Weeks before his 21st birthday, he enlisted in the United States Air Force and was sent to South Korea to teach meteorology to the South Korean Air Force.
After being discharged, he returned to the U.S. in 1957 and enrolled at Richmond Professional Institute — which later became Virginia Commonwealth University. There, he was a columnist and editor for his college newspaper. He then joined the staff on the Richmond Times-Dispatch as a copy editor.
But Robbins didn’t jive with the newspaper’s conservative slant. Eventually, after some mounting tensions with its managing editor, he left for Washington. He settled there for the rest of his life.
“Seattle was the farthest place from Richmond on the map without leaving the country,” he once told Rolling Stone. “And I couldn’t afford to leave the country.” But his appeal for the western country stemmed also from his art-school studies. He was particularly intrigued by the school of mystic painters inspired by the West Coast’s landscapes.
By early 1962, Robbins had moved to Seattle. He took a job working for the Seattle Times as an assistant features editor, eventually becoming an art critic and an art columnist for Seattle Magazine.
The following summer Robbins experienced “the most rewarding day of my life.” On July 16, 1963, he took LSD. His encounter with psychedelics, he said, pushed him to quit his Seattle Times gig.
“I called in well one day,” he wrote in his memoir. “What do you mean, well?” his editor responded. “Well, I’ve been sick ever since I’ve been working there, and now I’m well, and I won’t be coming in anymore.”
And he up and left to New York in search of others who had taken the drug. He befriended psychedelic advocate Timothy Leary, but it wasn’t long before he got tired of the bustling city and returned to Seattle, taking a brief stint as a weekly radio host.
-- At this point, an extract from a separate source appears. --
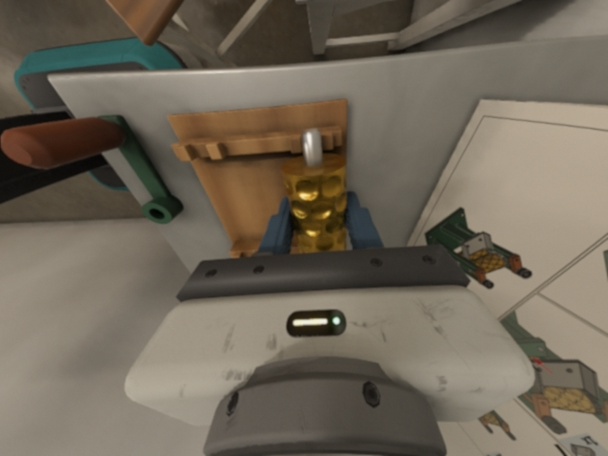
Robbins’ writing earned him the 1997 lifetime achievement award in the arts at Seattle’s Bumbershoot arts festival and the 2012 Literary Lifetime Achievement prize from the Library of Virginia. But his goals as a writer weren’t ever to garner accolades or top-tier prizes.
Instead, his objective was to “twine ideas and images into big subversive pretzels of life, death and goodliness on the chance that they might help keep the world lively, and give it the flexibility to endure,” he once said.
His words and imaginations were his incantations to the world, and to himself.
“I’ve always wanted to lead a life of enchantment,” he said in a Rolling Stone interview, “and writing is part of that. Magic is practical and pragmatic — it’s making connections between objects or events in the most unusual ways. When you do that, the universe becomes a very exciting place. I’m a romantic, and I don’t apologize for that. I think it’s as valid a way of looking at life as any. And a hell of a lot more fun.”
A notoriously private and mysterious man, Robbins spent his life enchanting readers with clever wordplay and bizarre, highly whimsical stories that oozed with philosophical musings and quips.
But his greatest gift in life, he wrote in his memoir, was not his writing. It was his ability to live in two distinct worlds concurrently: in the planets of imagination and reality.
Robbins is survived by Alexa, his third wife of more than 30 years, and three sons from his previous marriages.